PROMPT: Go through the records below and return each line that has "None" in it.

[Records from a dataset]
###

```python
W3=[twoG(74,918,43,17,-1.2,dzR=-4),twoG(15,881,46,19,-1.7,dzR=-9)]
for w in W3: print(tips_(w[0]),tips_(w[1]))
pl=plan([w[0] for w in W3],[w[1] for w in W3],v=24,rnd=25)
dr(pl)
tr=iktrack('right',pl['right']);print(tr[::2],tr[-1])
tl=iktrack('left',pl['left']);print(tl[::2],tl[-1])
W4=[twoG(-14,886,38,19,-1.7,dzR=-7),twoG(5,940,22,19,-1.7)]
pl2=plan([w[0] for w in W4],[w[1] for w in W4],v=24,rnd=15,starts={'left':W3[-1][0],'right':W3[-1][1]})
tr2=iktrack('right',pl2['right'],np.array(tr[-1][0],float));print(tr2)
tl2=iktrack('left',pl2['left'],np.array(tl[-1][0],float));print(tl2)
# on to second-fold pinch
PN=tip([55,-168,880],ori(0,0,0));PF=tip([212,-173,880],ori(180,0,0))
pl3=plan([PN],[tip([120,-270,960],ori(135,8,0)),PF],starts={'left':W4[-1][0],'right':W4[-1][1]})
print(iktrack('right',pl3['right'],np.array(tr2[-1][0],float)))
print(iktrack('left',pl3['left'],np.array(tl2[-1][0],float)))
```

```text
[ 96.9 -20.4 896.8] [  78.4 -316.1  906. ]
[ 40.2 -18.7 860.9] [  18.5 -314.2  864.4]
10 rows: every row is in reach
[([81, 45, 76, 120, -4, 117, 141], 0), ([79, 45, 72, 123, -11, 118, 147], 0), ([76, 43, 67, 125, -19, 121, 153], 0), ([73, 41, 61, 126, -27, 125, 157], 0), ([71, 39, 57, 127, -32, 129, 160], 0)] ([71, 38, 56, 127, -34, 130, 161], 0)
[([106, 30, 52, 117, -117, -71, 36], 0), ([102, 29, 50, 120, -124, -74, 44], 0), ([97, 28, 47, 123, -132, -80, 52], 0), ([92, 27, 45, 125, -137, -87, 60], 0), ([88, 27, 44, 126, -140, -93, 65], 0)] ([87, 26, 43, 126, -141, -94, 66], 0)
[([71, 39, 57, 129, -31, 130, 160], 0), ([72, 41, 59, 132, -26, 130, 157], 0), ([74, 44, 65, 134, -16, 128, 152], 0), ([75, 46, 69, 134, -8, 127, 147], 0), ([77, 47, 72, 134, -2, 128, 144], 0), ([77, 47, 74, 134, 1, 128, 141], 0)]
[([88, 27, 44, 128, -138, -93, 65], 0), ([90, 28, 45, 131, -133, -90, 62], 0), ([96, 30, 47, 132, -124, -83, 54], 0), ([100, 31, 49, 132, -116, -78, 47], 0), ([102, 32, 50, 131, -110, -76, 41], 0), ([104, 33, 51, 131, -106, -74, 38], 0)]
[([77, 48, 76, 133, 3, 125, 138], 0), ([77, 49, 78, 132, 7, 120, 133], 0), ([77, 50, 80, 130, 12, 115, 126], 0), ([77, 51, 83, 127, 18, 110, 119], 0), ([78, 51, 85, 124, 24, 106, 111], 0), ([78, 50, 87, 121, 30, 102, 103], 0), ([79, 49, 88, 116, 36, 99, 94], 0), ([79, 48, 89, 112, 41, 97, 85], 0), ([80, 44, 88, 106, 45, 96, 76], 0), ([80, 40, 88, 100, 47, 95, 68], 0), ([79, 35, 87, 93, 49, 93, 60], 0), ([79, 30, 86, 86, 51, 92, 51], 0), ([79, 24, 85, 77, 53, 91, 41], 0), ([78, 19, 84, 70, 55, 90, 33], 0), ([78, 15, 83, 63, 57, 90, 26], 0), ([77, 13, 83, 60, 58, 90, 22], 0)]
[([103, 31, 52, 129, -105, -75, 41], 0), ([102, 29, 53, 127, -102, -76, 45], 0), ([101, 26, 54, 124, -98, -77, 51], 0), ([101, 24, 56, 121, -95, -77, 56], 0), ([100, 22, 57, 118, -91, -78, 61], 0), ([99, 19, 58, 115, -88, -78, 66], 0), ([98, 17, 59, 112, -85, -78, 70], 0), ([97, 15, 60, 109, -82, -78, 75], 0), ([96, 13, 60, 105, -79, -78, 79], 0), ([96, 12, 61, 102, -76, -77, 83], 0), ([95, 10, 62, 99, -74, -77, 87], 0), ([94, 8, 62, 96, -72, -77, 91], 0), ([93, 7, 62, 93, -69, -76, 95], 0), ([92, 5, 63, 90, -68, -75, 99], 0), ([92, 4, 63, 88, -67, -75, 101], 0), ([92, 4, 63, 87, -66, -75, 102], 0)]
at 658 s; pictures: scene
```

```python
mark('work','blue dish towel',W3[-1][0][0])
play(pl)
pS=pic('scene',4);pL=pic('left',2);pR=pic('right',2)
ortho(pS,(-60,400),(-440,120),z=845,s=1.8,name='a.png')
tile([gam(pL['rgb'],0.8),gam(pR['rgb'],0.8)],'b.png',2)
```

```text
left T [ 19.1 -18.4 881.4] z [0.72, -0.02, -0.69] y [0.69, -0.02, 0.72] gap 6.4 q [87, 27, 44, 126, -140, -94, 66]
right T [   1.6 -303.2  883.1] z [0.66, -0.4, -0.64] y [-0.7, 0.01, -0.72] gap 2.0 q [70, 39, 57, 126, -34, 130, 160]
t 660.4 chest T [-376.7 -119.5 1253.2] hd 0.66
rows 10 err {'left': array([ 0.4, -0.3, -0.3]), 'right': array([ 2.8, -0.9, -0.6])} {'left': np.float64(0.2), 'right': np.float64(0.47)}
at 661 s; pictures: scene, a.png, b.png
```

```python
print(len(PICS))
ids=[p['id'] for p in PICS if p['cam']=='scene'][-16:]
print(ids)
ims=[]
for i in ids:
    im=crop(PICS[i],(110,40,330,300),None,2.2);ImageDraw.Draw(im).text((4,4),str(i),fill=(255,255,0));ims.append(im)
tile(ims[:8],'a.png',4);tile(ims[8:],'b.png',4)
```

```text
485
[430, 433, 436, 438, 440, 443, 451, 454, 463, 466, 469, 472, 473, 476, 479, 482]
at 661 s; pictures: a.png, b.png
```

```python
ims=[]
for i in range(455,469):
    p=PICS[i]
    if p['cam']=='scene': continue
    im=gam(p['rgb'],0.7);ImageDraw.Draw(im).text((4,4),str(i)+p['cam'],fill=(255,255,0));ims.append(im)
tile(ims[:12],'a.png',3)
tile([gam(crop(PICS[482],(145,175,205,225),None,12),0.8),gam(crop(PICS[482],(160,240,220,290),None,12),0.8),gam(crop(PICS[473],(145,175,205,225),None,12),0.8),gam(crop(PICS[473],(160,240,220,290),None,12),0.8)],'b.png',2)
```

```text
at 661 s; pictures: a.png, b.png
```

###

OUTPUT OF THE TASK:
    im=crop(PICS[i],(110,40,330,300),None,2.2);ImageDraw.Draw(im).text((4,4),str(i),fill=(255,255,0));ims.append(im)
tile([gam(crop(PICS[482],(145,175,205,225),None,12),0.8),gam(crop(PICS[482],(160,240,220,290),None,12),0.8),gam(crop(PICS[473],(145,175,205,225),None,12),0.8),gam(crop(PICS[473],(160,240,220,290),None,12),0.8)],'b.png',2)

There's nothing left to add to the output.